Outside of the Chianti DOCG, Tuscany is divided across a whopping forty-one DOCs and 11 DOCGs, Italy’s regional classification system, which regulates how and where wines are made. Aside from production methods and geography, this classification system also sets rigid quality standards, including but not limited to standardized taste testing.
However, despite the literally dozens of specified production areas and methods into which Tuscany is divided, the bedrock of Tuscan winemaking is a single varietal – Sangiovese. Sangiovese so dominates the region that it is almost impossible to talk about Tuscan winemaking without giving mention to the grape that produces the dry red wines for which Tuscany is famous. Prized for its high acid, ‘pleasantly firm’ tannins and balance, a quality wine based on Sangiovese will evoke images of ripe dark cherries and black stonefruit, perforated with stark herbal notes. Chianti, Vino Nobile di Montepulciano, and Brunello di Montalcino (all of which we’ve reviewed here on Living the Gourmet), are just a few of the world-renowned wines produced from Sangiovese.
However, Sangiovese is assuredly ‘not’ the beginning and end of the story of Tuscan winemaking. For example, the 1970s saw the rise of ‘Super Tuscans,’ an unofficial term used to describe several high-quality Tuscan wines that were – for one reason or another – excluded from receiving DOC or DOCG status by breaking traditional Italian winemaking norms. Regardless of local labeling, a number of these wines achieved critical acclaim, as well as commercial success, and ended up becoming ‘cult wines’ that commanded high prices. Over the ensuing decades some of these ‘Super Tuscans’ were granted DOC or DOCG status – although it can be argued that such status detracted from their ‘cult’ mystique as ‘rogue labels.’ Aside from the controversial ‘Super Tuscans,’ other wines have also seen success across Tuscany, such as Syrah, Merlot, and Cabernet Sauvignon.

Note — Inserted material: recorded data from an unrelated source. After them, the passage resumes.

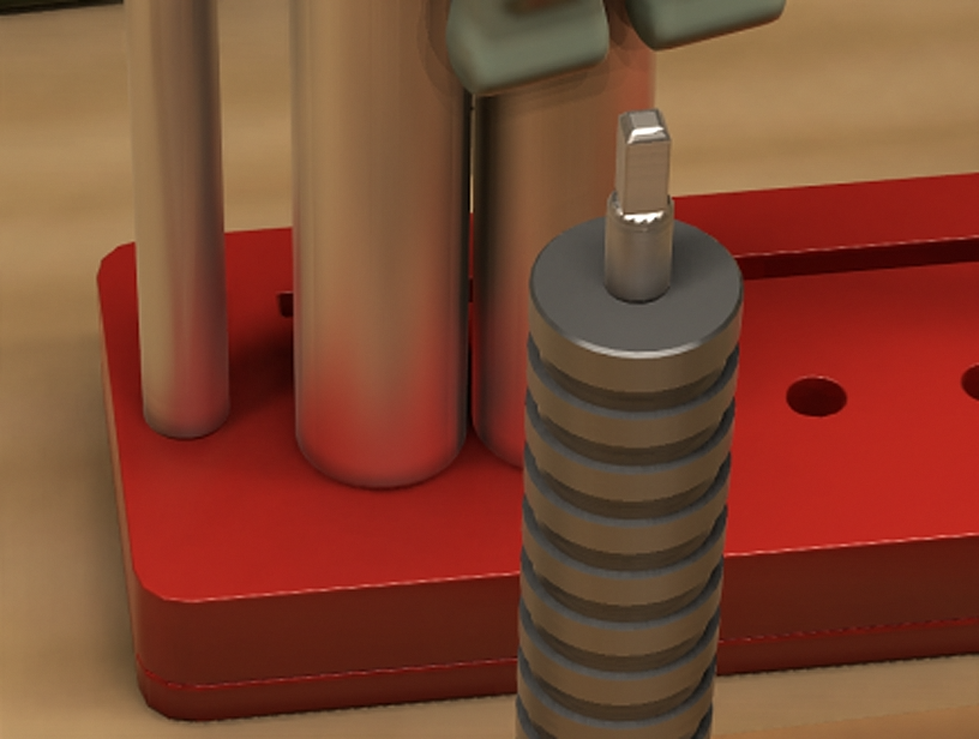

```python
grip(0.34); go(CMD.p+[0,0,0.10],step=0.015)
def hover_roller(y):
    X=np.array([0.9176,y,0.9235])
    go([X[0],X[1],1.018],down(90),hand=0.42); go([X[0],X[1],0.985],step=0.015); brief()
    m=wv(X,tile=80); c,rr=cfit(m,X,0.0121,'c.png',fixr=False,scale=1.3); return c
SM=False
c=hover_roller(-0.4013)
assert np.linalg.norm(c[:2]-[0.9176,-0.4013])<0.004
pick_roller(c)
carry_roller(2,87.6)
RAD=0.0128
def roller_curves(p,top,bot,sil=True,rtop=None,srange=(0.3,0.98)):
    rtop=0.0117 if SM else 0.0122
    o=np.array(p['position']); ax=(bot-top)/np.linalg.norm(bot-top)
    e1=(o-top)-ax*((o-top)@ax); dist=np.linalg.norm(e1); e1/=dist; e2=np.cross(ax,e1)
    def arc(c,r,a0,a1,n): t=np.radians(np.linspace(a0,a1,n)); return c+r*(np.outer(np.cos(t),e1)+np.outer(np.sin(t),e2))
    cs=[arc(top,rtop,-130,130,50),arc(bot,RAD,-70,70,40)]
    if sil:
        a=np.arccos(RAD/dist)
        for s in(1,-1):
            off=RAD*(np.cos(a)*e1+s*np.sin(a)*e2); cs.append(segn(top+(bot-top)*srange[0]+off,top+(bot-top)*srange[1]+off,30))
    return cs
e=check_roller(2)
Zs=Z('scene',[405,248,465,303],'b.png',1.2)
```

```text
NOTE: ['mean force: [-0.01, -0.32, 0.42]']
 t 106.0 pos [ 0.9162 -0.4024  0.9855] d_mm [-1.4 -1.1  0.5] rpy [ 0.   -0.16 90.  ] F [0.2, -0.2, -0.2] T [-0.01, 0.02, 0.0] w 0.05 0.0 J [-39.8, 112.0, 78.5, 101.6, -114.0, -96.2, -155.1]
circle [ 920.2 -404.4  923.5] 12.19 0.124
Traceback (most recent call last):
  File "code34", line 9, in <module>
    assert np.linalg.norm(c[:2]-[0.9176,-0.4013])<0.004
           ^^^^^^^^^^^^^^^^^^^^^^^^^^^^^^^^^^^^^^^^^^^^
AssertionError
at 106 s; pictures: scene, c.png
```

Tight regulations and quality standards aside, climate is perhaps the foremost factor in Tuscany’s success. The region’s warm and temperate coastline is flanked by inland hillsides and mountains, which help temper the region’s searing summers, which in turn contributes to increased temperature variation. This temperature variation between the hills, mountains, and warm coastline help balance the sugars and acidity of the region’s grapes. Sangiovese performs best when it receives maximum direct sunlight, and as such the hilly terrain of the region is almost tailormade for this grape, with the majority of area’s vineyards being planted at elevations of between some five-hundred and sixteen-hundred feet. This higher elevation further increases temperature variance, which further increases the balance in sugar and acidity.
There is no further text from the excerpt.